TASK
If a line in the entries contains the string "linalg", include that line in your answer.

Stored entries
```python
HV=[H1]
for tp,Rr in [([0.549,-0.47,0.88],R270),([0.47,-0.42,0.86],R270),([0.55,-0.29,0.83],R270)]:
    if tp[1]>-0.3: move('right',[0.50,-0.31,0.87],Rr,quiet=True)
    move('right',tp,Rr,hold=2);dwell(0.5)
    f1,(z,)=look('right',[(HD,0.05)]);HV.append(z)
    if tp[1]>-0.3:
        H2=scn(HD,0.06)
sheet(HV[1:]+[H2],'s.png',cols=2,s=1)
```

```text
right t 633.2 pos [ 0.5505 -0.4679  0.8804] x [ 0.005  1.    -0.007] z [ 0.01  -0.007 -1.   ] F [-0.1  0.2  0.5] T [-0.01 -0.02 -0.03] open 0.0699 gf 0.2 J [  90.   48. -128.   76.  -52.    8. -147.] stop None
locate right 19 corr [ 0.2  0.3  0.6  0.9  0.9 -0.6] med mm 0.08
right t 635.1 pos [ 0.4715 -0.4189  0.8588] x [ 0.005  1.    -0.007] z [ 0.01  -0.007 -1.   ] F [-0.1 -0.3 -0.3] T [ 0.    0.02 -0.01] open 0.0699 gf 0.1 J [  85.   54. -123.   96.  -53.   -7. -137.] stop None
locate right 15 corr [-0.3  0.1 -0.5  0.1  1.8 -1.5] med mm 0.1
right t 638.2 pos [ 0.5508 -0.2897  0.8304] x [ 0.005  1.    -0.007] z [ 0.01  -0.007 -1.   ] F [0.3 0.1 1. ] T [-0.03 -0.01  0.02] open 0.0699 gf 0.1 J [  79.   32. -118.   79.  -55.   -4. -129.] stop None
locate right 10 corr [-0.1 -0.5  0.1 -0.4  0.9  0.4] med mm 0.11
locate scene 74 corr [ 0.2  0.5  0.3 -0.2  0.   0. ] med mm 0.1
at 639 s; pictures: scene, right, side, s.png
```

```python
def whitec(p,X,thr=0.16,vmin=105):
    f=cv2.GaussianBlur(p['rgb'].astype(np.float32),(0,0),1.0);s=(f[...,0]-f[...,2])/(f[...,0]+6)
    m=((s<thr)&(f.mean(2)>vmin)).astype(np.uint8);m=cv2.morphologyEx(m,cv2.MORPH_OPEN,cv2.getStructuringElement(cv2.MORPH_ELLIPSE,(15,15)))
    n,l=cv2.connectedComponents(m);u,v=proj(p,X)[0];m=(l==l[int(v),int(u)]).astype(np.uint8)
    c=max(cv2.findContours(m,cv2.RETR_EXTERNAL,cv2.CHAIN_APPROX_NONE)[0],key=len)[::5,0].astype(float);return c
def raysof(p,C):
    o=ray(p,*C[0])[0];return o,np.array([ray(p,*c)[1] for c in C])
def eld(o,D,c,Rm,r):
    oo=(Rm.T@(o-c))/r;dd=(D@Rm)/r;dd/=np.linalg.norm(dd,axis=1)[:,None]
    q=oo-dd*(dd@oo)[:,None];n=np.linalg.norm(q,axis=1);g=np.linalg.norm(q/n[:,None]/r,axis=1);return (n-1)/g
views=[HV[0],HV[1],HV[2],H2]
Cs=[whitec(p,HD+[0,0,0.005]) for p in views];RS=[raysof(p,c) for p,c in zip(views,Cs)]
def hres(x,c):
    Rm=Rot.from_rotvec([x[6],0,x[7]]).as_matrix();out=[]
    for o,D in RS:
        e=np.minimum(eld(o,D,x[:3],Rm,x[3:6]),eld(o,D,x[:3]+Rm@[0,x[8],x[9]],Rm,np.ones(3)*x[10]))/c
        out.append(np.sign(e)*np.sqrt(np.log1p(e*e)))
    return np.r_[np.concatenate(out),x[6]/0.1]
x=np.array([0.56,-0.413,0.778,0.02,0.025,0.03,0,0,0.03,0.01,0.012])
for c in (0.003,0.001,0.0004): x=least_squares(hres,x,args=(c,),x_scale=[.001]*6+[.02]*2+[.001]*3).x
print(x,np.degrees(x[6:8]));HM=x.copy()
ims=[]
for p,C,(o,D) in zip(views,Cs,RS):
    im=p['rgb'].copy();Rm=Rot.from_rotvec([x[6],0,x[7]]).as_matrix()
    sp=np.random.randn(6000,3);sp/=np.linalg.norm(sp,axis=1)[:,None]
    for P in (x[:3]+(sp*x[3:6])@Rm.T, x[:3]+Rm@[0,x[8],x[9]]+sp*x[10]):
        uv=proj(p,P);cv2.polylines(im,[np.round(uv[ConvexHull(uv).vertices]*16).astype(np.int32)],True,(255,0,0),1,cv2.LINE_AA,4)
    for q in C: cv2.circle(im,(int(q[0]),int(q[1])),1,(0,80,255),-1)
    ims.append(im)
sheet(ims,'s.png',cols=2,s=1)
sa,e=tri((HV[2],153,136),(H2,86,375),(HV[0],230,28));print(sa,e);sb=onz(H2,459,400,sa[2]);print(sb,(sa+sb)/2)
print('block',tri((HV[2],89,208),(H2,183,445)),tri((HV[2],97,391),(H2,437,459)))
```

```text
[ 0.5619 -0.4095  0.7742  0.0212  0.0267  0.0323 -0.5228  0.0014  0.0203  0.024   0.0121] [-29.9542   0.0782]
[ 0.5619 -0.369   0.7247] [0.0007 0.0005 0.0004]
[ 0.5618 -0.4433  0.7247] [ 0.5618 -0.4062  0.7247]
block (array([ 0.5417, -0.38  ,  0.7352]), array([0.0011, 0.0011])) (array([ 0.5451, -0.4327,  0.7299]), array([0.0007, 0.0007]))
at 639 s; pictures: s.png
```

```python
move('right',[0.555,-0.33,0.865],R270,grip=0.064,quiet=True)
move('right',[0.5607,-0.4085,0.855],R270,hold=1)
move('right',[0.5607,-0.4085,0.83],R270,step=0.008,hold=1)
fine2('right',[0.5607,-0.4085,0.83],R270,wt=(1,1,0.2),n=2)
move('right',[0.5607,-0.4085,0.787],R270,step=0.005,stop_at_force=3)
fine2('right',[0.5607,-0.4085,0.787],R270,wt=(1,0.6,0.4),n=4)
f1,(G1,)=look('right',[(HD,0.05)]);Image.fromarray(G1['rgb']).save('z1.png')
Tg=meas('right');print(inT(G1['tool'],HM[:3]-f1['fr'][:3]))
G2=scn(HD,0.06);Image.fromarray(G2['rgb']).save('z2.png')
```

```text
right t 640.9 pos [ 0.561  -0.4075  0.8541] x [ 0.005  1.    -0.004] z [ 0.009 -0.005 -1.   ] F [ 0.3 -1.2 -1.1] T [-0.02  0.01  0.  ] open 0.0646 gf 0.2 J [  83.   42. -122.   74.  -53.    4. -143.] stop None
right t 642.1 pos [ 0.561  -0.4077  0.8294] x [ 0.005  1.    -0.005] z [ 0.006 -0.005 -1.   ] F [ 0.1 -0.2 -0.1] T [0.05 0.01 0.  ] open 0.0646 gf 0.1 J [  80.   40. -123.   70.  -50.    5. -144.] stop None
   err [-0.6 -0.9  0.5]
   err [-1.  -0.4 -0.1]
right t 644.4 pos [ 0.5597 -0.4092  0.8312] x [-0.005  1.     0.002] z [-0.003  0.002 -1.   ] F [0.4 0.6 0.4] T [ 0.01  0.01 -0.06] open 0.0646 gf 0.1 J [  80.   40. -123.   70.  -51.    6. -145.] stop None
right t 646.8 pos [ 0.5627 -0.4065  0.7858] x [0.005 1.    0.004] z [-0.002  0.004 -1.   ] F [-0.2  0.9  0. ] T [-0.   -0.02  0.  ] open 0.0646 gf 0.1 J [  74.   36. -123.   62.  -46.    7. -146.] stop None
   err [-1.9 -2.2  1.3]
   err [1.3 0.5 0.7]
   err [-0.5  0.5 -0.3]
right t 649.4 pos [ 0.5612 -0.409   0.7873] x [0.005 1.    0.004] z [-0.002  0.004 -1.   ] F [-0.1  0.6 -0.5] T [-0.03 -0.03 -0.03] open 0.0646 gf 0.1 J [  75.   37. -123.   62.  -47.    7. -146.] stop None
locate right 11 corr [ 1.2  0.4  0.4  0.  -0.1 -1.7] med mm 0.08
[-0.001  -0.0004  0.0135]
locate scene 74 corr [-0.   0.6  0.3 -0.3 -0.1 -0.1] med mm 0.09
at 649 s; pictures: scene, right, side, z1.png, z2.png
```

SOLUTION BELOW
    oo=(Rm.T@(o-c))/r;dd=(D@Rm)/r;dd/=np.linalg.norm(dd,axis=1)[:,None]
    q=oo-dd*(dd@oo)[:,None];n=np.linalg.norm(q,axis=1);g=np.linalg.norm(q/n[:,None]/r,axis=1);return (n-1)/g
    sp=np.random.randn(6000,3);sp/=np.linalg.norm(sp,axis=1)[:,None]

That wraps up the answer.